How organic food benefits growing babies
Babies and toddlers go through dramatic growth and cognitive development in the ﬁrst two years of life, a process dependent on adequate nutrition and a healthy environment.
Organic food contains higher nutrient levels, including higher levels of antioxidants, with fewer harmful substances (1).
On the contrary, conventional farming methods produce foods with higher heavy metals, antibiotics, hormones, and genetically modiﬁed (GMO) ingredients. As the immune system is still developing, babies are more susceptible to chemicals and pesticides found in foods farmed conventionally. This, in turn, may have a negative impact on their health and development (2).

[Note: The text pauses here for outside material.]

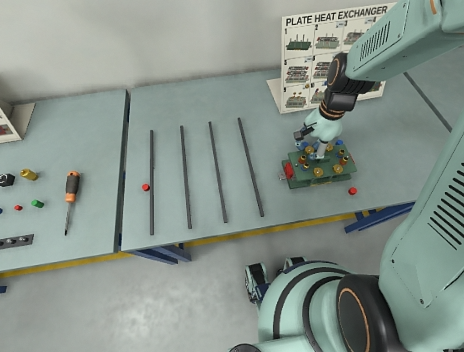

There are a number of studies linking pesticide exposure in children with an increase in learning disabilities and behavioural issues such as Attention Deﬁcit Hyperactivity Disorder (ADHD) (3).
Wherever possible, preference should be given to provide babies and children with organic food to ensure they are met with the best start in life.
How to eat well on a budget
While eating purely organic food is ideal, there are measures you can put into place to reduce chemical exposure and improve the quality of the food your family eats.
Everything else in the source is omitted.